First appearing in Frank Tashlin’s The Fox and the Grapes (1941), Fauntleroy Fox and Crawford Crow appeared in a series of cartoons released by Screen Gems’ animation department, through Columbia Pictures. Based on the Aesop’s Fable of the same name, this cartoon is said to have inspired the “try/fail” template that became prevalent in animated cartoons in the forties and fifties, particularly Chuck Jones’ Road Runner/Coyote series.
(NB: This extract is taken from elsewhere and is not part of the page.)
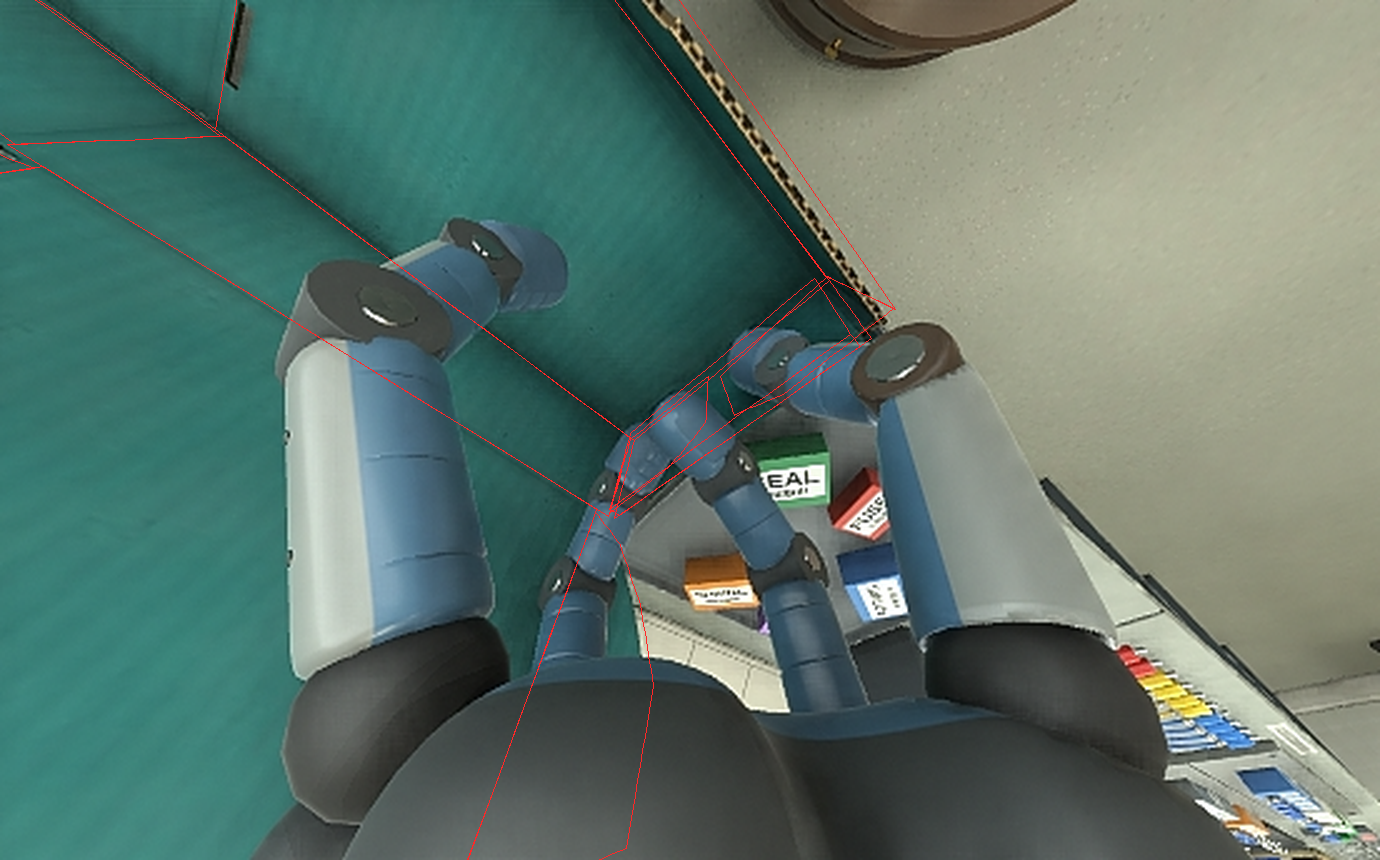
The two appeared in a series of twenty cartoons throughout the 1940s at Screen Gems with another three at the emerging UPA studio, released in 1949 and 1950. Their pairing lent itself to the classic juxtaposition between the cultured and uncultured, characterizing Fauntleroy as a milquetoast intellectual often subjected to the brash Crawford’s trickery. In the comics, their interactions were relatively similar, but they were now shown as neighbors, with the Crow’s hollow tree in close vicinity to the Fox’s comfortable abode.

The Fox and the Crow had not appeared in another cartoon after 1950, but the comics became a long-running feature for DC up to the mid-1960s, with James (Jim) Davis as their main artist.

From Comic Cavalcade #31 (February-March 1949)—drawn and inked by James (Jim) Davis.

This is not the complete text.